TEL AVIV Ñ The Palestinian Authority has refused to abandon its
policy of convincing insurgents to end their attacks against Israel.
Israeli officials said that despite pressure the government of Prime
Minister Mahmoud Abbas has maintained a policy of dialogue with insurgency
groups. The officials said the PA has arrested several Palestinians
suspected of firing mortars and rockets toward Israeli targets in the Gaza
Strip, but released them soon after interrogation.
So far, officials said, six insurgents from the ruling Fatah movement
were captured by the PA in the Gaza Strip. They said the insurgents were
released after a violent demonstration by Fatah gunmen in Gaza City.
"Everyone is operating, but not through the use of force," Israeli
military intelligence chief Maj. Gen. Aharon Farkash-Zeevi said. "It is a
system of persuasion."
Officials said the PA has told Israel that the insurgents were released
after they pledged not to attack Israeli targets in the Gaza Strip. They
said the PA has argued that persuasion is required to maintain a ceasefire
declared by the major Palestinian insurgency groups.
[On Sunday, Fatah gunmen burst into a courtroom in Ramallah and killed a
Palestinian on trial on charges of collaborating with Israel. The
Palestinian was identified as Kayed Shalbaya, 35, and the Fatah-dominated Al
Aqsa Martyrs Brigade claimed responsibility.]
"There were incidents in which Palestinians were arrested, several of
those connected to the fire, and after a dialogue they were released,"
Israeli Defense Minister Shaul Mofaz said. "I would of course prefer that
all of those connected to the attacks would be prosecuted. In my eyes, they
are grave. But I understand that their [PA] intentions are different."
On Monday, PA officials said they had foiled two attacks planned against
Israel. One of the attacks planned was a suicide bombing against an Israeli
terminal at the edge of the Gaza Strip. The officials said an 18-year-old
Palestinian woman who had confessed to volunteering to blow herself up was
interrogated and sent back to her family.
Hamas and Islamic Jihad have announced a three-month ceasefire. Fatah
said it would honor a ceasefire for six months.
On Sunday the government of Prime Minister Ariel Sharon approved the
release of up to 400 Palestinian prisoners over the next week. The Cabinet
voted 13-9 to approve a set of guidelines that would release Palestinians
who did not kill Israelis and were not members of Islamic insurgency groups.
Meanwhile, the United States is considering relaying a formal
extradition request for a Hamas insurgent who was convicted of a series of
suicide strikes that included the killing of at least three Americans.
The Bush administration is discussing the prospect of requesting the
extradition of Hassan Salameh. Salameh was captured by Israel in 1998 in the
West Bank and was said to have carried out a series of suicide strikes in
Israeli cities in the mid- and late-1990s.

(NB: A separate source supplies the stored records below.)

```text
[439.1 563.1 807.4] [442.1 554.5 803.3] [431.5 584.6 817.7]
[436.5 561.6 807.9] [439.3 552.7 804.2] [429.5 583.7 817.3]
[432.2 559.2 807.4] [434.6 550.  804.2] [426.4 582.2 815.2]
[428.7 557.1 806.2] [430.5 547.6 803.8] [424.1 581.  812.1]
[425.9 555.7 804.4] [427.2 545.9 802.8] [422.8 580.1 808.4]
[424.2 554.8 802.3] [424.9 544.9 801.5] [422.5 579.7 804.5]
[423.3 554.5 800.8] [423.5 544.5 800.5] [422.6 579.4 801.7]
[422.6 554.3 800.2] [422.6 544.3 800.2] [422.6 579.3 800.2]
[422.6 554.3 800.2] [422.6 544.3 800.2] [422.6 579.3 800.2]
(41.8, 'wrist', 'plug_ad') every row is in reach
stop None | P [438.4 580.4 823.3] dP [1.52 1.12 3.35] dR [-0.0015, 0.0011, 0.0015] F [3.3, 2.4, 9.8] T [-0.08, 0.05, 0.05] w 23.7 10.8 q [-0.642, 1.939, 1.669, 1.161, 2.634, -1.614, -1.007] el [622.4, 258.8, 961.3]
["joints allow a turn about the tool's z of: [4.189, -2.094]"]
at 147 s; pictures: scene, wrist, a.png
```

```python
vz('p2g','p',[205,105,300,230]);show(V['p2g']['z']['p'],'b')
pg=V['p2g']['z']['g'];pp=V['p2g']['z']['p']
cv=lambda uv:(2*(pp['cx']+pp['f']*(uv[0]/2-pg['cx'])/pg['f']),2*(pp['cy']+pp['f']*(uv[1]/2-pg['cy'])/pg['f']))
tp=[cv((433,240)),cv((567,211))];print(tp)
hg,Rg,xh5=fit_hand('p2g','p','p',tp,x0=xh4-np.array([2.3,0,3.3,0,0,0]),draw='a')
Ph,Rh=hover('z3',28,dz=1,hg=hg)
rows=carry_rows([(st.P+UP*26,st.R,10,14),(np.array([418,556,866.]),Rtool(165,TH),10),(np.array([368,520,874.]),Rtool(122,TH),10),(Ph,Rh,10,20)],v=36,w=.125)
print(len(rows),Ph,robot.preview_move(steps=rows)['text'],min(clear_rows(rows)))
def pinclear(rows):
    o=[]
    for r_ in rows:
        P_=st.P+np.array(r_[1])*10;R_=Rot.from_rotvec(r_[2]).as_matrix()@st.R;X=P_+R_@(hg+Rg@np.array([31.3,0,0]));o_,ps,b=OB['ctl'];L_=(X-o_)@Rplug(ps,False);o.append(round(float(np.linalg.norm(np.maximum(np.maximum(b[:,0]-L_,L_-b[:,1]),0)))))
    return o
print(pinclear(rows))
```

The proposed U.S. extradition request is being supported by Attorney
General John Ashcroft, officials said. They said several leading members of
Congress also want the United States to obtain and prosecute Salameh.
Under U.S. law, a person who is convicted of murdering an American
citizen outside of the United States could be sentenced to death. Israel
does not have a death penalty.
The Bush administration has not decided whether to formally seek
Salameh's extradition, officials said. The United States has been seeking to
maintain a ceasefire between Israel and the Palestinian Authority, which
depends on the agreement of Palestinian insurgency groups.